Considerate che è si vero che l'indice che shorta questo ETF è un total return, ma questo è almeno parzialmente compensato che l'ETF viene remunerato da un tasso pari al doppio del tasso EONIA meno i costi di gestione del fondo (0,15%).

Se leggete l'allegato che ho postato prima trovati i dettagli.
 
Attenzione: ho specificato 1-2 anni come mio orizzonte temporale, non penso che gli sviluppi che ho ipotizzato possano verificarsi nell'arco di qualche mese. E sto entrando a più tranchè proprio perchè penso che l'ETF potrebbe scendere ancora anche se ha già sofferto molto.

E comunque mi aspetto che il ralzo dei tassi da parte delle banche centrali sia anticipato dal mercato che comincerà a vendere la parte medio-lunga della curva non appena sentirà odore di pressioni inflazionistiche.

Considerate che è si vero che l'indice che shorta questo ETF è un total return, ma questo è almeno parzialmente compensato che l'ETF viene remunerato da un tasso pari al doppio del tasso EONIA meno i costi di gestione del fondo (0,15%).

Se leggete l'allegato che ho postato prima trovati i dettagli.

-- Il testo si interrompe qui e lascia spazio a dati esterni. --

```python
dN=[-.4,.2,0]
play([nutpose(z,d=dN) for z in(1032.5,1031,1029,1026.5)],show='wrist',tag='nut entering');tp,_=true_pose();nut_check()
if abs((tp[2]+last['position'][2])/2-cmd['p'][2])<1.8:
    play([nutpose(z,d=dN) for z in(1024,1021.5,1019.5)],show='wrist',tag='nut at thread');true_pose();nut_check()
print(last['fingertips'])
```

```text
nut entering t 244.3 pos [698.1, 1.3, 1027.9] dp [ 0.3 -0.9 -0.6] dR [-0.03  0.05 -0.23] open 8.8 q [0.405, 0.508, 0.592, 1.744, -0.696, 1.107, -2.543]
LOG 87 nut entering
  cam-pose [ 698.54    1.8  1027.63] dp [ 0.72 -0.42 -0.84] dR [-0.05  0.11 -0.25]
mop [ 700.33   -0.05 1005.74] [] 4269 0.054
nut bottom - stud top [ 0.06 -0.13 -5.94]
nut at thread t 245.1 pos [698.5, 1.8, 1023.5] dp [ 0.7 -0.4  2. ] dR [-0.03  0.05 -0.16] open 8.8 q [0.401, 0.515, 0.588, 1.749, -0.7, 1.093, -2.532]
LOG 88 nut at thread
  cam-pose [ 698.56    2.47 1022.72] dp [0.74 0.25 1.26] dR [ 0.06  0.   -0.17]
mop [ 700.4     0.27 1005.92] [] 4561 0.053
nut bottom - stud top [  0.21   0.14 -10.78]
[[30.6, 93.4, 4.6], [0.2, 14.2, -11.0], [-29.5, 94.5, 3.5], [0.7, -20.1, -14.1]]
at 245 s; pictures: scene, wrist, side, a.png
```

bel 3d... strumento che terrò d'occhio insieme ai commenti;)
al momento la vedo buia, tassi ai minimi ma se c'è qualche altro traballamento non esludo che i tds possano salire ancora (prox mesi)
adotto tattica attendista per il momento
grazie Capirex85
 
bel 3d... strumento che terrò d'occhio insieme ai commenti;)
al momento la vedo buia, tassi ai minimi ma se c'è qualche altro traballamento non esludo che i tds possano salire ancora (prox mesi)
adotto tattica attendista per il momento
grazie Capirex85

Grazie a te per i tuoi utilissimi aggiornamenti al monitor oil & gas...:up:

PS: mi attendo anche io possibili riazli per il tds a TF nei prossimi mesi a causa di un potenziale fly to quality ma è sempre difficile anticipare questi movimenti quindi preferisco lavorare sulle grandi tendenze e entrare gradualmente, come faccio per l'azionario.